Menurut KBO Satreskrim Polres Mempawah, Iptu Ahmad Gojali, kejadian memilukan ini bermula saat korban bersama istrinya keluar dari kamar dan mendapati Hamdani tengah menghisap lem atau yang biasa disebut “ngelem” sambil berbicara sendiri di dalam rumah.

“Khawatir mengganggu ketenangan malam, korban menegur anaknya agar tidak ribut karena sudah larut malam dan ada anggota keluarga lain yang hendak beristirahat,” ujar dia.

Namun teguran tersebut, kata Gojali, justru memicu kemarahan Hamdani. Pelaku membalas dengan nada tinggi, meski korban mengaku tidak sepenuhnya mengingat perkataan anaknya saat itu.

“Situasi semakin memanas ketika pelaku masuk ke dalam kamar, lalu kembali keluar dengan membawa sebilah pisau dapur,” ungkapnya.

Tanpa banyak bicara, lanjut Gojali, Hamdani langsung menusukkan pisau tersebut ke arah lengan kiri korban hingga mengenai tubuhnya. Dalam kondisi terluka, korban berusaha menahan tangan pelaku dan mendorongnya ke arah pintu, hingga pisau di tangan pelaku patah.

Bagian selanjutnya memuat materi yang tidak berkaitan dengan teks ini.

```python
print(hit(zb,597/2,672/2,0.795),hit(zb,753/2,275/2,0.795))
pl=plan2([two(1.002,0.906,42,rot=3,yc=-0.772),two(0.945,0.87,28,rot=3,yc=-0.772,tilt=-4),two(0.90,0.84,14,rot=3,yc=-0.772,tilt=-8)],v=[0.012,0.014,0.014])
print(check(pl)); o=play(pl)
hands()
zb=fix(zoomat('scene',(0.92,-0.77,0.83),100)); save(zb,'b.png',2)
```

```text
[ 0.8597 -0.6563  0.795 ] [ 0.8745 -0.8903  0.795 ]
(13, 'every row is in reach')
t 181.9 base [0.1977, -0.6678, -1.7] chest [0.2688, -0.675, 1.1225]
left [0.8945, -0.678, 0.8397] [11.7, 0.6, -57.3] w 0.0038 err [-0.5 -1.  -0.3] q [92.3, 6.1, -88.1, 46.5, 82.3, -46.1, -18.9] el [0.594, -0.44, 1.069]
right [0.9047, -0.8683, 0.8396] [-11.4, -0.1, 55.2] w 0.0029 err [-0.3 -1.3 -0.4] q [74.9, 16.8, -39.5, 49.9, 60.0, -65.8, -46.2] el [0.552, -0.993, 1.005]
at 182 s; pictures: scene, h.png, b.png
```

Tak berhenti di situ, pelaku yang masih dikuasai emosi justru menggunakan gagang pisau yang tersisa untuk kembali menyerang korban dan mengenai bagian perutnya.

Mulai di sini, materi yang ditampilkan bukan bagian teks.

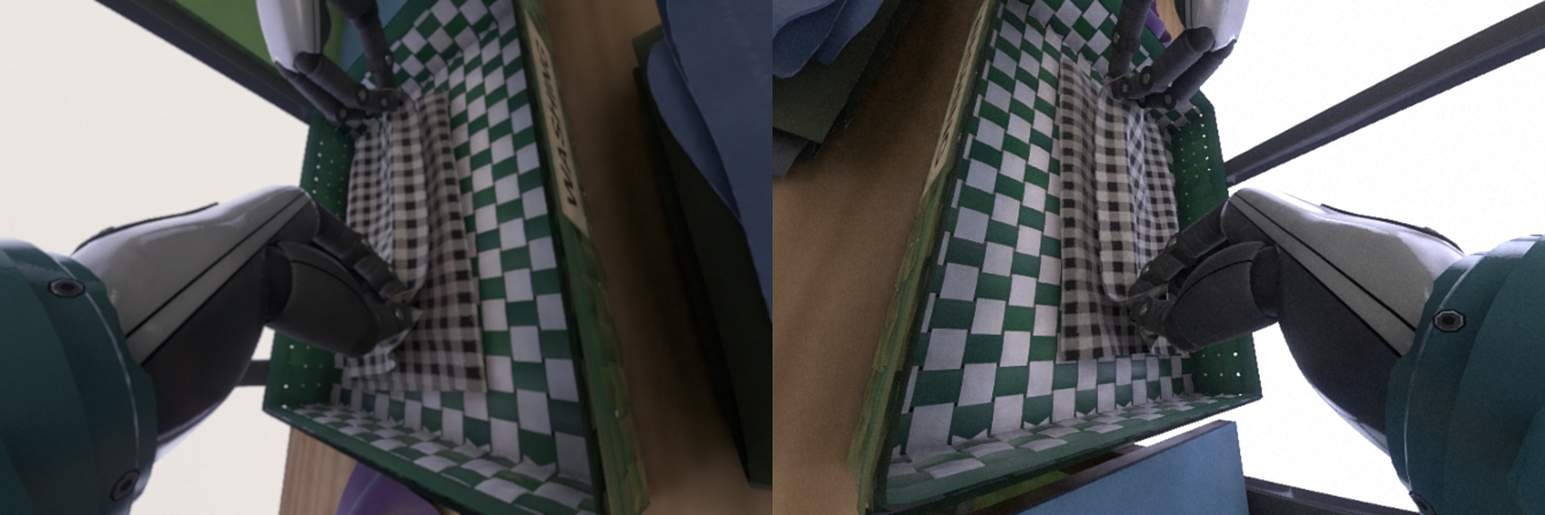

“Melihat situasi semakin membahayakan, istri korban, Ana, bersama saksi lain bernama Sinta, segera berupaya melerai. Setelah insiden itu, pelaku langsung melarikan diri meninggalkan rumah,” ucap dia.

Akibat kejadian tersebut, Gojali mengungkapkan korban mengalami luka tusuk di beberapa bagian tubuhnya dan terhambat dalam menjalankan aktivitas sehari-hari, termasuk pekerjaannya sebagai nelayan.

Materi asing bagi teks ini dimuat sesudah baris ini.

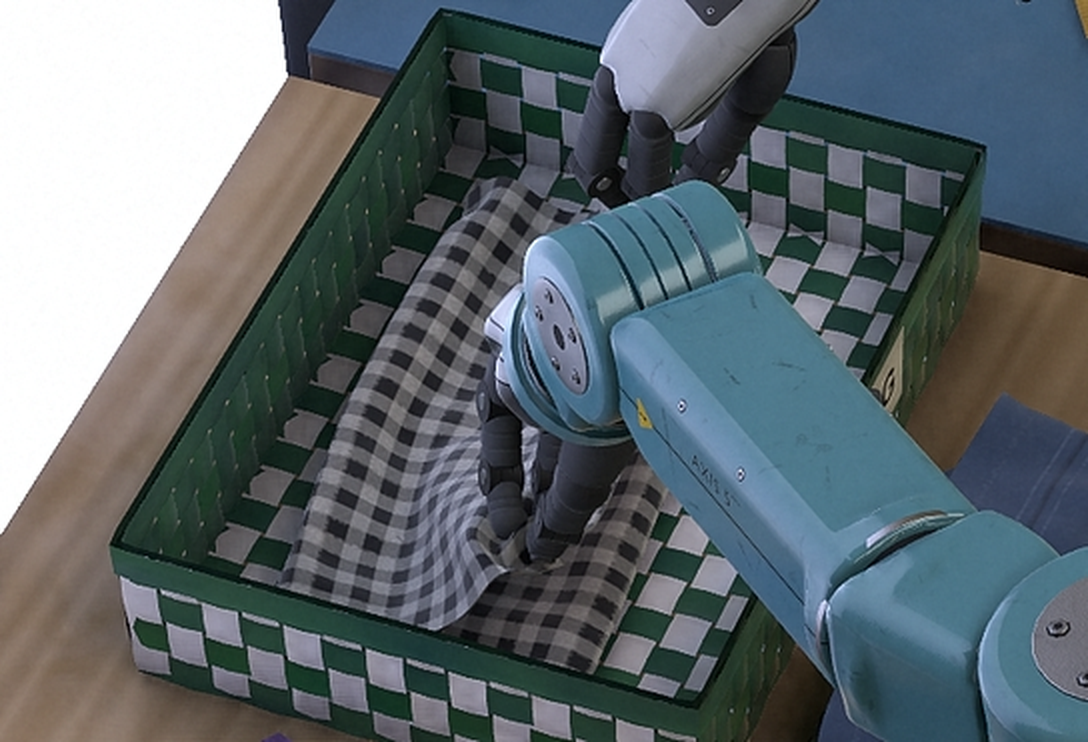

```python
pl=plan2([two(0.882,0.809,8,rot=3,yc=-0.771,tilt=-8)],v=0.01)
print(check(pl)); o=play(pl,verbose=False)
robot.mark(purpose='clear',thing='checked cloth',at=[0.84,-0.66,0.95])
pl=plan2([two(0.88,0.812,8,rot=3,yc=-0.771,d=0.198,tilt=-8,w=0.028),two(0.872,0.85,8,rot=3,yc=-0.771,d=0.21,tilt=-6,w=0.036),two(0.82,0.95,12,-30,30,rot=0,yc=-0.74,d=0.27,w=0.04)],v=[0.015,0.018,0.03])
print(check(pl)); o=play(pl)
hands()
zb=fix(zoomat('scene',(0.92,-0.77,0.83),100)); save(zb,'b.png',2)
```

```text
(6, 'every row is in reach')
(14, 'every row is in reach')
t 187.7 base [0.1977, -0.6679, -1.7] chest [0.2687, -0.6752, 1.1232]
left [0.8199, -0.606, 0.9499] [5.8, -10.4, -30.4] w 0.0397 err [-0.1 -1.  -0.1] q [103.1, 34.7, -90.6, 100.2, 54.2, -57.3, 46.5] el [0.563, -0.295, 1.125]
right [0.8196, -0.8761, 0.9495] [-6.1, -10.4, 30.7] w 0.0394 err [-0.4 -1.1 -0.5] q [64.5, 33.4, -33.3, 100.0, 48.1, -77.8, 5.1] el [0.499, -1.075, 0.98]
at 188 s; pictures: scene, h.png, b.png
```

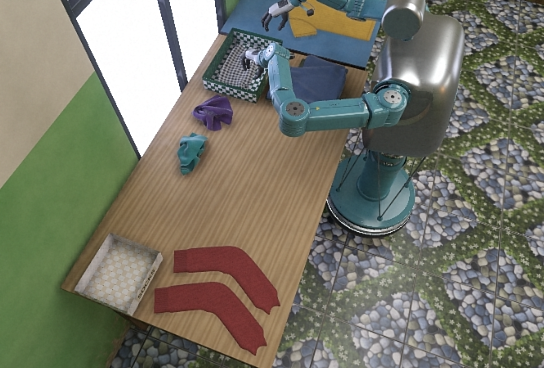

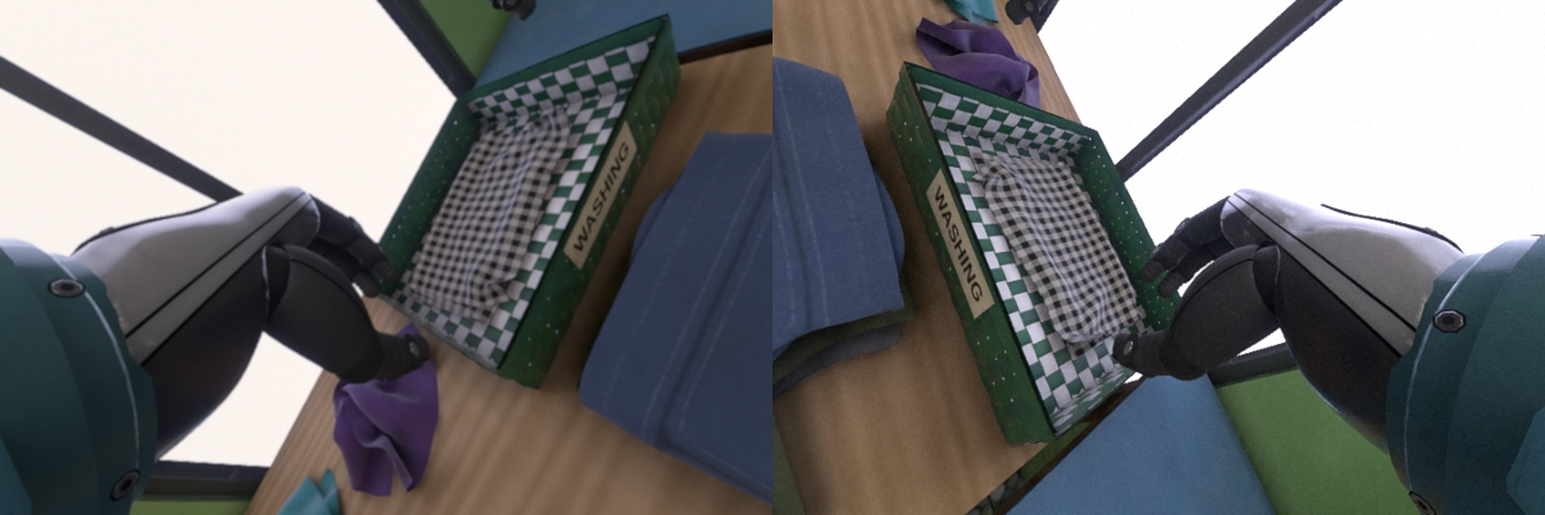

Korban kemudian melaporkan kejadian ini ke Polres Mempawah. Satreskrim yang menerima laporan pada Minggu dini hari (13/4) langsung bergerak melakukan penyelidikan, termasuk mengamankan barang bukti berupa sebilah pisau yang digunakan pelaku.

Polisi juga telah melakukan interogasi terhadap korban, memeriksa saksi-saksi, dan melaksanakan visum et repertum (VER) guna mendukung proses hukum. Hingga kini, penyidikan lebih lanjut masih berjalan untuk mengungkap motif mendalam dari aksi kekerasan ini.

“Kasus ini akan diproses sesuai hukum yang berlaku. Terlapor kini diamankan dan dijerat Pasal 44 ayat (1) Undang-Undang Nomor 23 Tahun 2004 tentang Penghapusan Kekerasan Dalam Rumah Tangga,” tukasnya.